俺はズボンのチャックを開け下着の中を確認する。無くなっているわけではない、というか体が女になったわけではないんだよな……心当たりがあるとすればグレンシアとセックスした事くらいしか。
グレンシアの手で女にされましたってこの世界が判定しているのか!?
それはひどい。異世界から来て男に抱かれると女判定されるの? そのままゴブリンに犯されるのかよ……。ムリゲーじゃねーか。いや、男でも殺られるんだけどさ、女性サイドの惨さは殺られるよりヤバいからね。

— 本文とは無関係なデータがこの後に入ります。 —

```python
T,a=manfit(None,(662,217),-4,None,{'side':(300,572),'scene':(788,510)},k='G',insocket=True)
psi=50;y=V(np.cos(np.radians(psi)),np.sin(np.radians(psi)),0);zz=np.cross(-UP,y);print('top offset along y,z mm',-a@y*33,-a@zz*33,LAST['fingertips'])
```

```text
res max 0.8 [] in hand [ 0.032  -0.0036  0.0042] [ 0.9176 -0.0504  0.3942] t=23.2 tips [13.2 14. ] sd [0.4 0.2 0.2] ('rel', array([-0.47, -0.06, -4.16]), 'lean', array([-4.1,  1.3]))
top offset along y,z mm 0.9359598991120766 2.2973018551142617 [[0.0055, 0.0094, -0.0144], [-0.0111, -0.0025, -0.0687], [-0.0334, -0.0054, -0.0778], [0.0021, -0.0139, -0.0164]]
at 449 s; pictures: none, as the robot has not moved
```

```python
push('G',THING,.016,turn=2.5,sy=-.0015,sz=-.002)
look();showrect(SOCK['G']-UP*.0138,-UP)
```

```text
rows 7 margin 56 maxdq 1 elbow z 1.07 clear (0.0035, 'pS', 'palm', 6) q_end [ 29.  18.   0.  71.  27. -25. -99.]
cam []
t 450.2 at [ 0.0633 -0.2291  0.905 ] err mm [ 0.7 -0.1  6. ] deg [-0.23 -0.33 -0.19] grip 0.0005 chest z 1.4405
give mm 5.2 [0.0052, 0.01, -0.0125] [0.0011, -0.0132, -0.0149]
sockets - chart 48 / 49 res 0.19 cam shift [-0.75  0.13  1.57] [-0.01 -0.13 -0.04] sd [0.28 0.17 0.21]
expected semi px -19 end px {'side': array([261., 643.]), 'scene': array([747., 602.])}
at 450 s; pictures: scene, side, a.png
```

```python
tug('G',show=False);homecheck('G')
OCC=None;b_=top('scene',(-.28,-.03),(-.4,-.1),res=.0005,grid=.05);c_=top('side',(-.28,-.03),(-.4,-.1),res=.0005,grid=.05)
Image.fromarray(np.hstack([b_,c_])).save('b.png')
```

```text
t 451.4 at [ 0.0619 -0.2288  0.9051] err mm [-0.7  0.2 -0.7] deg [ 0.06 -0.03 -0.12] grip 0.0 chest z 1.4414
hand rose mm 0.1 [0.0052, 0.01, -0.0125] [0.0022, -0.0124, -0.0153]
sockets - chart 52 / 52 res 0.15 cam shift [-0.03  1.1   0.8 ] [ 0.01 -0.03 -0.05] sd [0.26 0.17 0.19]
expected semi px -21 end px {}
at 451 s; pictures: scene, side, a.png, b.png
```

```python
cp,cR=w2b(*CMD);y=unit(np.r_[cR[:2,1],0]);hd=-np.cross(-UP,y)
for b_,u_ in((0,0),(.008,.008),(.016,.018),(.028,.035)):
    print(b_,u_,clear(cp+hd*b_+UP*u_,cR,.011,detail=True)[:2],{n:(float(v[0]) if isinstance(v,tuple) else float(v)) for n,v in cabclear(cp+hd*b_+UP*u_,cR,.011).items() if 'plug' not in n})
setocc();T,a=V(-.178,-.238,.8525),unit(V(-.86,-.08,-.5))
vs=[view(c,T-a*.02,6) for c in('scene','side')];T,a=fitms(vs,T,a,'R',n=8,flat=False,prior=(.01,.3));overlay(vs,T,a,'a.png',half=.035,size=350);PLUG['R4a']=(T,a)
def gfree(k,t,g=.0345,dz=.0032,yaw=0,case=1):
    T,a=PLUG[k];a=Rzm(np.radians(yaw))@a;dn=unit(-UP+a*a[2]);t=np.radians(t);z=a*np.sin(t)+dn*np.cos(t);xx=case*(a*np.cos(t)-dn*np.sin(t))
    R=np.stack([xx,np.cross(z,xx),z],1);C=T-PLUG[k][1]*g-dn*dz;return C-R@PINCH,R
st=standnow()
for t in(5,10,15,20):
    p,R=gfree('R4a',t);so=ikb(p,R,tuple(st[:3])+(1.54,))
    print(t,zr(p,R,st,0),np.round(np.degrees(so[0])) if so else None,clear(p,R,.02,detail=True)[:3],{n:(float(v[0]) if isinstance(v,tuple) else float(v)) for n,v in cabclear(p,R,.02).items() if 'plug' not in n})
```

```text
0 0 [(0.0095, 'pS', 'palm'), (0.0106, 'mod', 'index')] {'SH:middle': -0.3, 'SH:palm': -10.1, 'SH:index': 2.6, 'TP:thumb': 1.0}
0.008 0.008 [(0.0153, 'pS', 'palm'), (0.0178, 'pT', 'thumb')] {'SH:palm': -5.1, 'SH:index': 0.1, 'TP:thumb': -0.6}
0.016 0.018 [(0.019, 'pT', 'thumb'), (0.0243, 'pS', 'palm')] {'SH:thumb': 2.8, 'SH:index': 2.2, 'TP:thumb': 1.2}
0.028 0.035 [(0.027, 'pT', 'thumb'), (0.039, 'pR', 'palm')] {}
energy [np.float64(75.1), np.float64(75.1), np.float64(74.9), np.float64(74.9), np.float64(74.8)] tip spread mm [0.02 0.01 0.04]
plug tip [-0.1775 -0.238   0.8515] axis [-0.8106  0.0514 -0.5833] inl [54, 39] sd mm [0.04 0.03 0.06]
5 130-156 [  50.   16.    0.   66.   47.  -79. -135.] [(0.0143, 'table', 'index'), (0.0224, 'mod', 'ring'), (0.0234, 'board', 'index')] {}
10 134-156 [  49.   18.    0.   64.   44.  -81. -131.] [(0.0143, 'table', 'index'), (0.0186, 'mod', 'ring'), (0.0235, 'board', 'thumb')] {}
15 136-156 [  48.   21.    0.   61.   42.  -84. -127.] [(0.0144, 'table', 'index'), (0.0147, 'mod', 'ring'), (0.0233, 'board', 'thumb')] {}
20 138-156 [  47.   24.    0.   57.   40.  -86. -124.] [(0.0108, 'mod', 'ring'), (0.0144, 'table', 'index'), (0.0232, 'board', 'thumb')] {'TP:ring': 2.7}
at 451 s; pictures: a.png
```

子を産んでは、手籠めにされるループだからね!?
いや、俺は子供産めないけど!
「あれ? 人間って男同士で子供産めるよな? 魔物は?」
「魔物は木ではなく、魔物のメスまたは人間の女性から産まれますね」
「俺は魔物の子供産めるの?」
「う、産みたいんですか!?」
「ちがうよ!?」
「子宮が無いので難しいかと」
そうか、人間は特別な生き物として木から産まれるのかもな。他の生き物は普通に母親から産まれる。ゴブリンみたいな繁殖力が強い魔物は人間の女性までも孕ませると。恐ろしいな……。
「さっきのゴブリン、俺を女だと思っていたみたいなんだ」
「直哉さんは愛らしいので女性だと勘違いしたのかもしれませんね」
「そう思うのはグレンシアくらいだぞ……」
「いえ、直哉さんは可愛いです」
「あ、ありがとう」
プログラムで俺が女に書き換えられたって言っても意味がわからないよな。やっぱりグレンシアとの初めての夜がフラグスイッチだったんだろうけど……。
俺が女ってのはゴブリン限定なのか? 生物として女ではなく、このゴブリンが主役の世界において、ゴブリンから見たら女。みたいな隠れステータスがある……?
男だと判断されたら瞬殺だし、女だと判断されて手籠めにされても惨い。ゴブリンがいる限りこの世界には救いがないよなあ。
「きゅいー……げー」
ゴブリンを食べてしまったせいかむぅの元気がない。ゴブリンって美味しくないんだなあ!
「いいとこないんだな、ゴブリンって」
「きゅ……げぇーぎゅう……」
「むぅ、何か美味しいものを食おう。そうだ、美味しいものを探しに行こう」
「きゅ!」
そして、道中で動物を見つけては丸飲みをし、むぅのご機嫌や体調は戻っていった。
「けぷ……きゅふ」
さすがにお腹いっぱいみたいで、むぅはグレンシアの頭の上でお昼寝を始めてたらんとしている。
「むぅは可愛いなあ!」
「いえ、クマやゾウを丸飲みしていましたが……こほん、なんでもありません」
「動物を丸飲みにするとまずいのか?」
「スライムとしては、国家博物館に亜種として核を納めるレベルですね」
「まじかよ……」
よくわからないが凄そうだ!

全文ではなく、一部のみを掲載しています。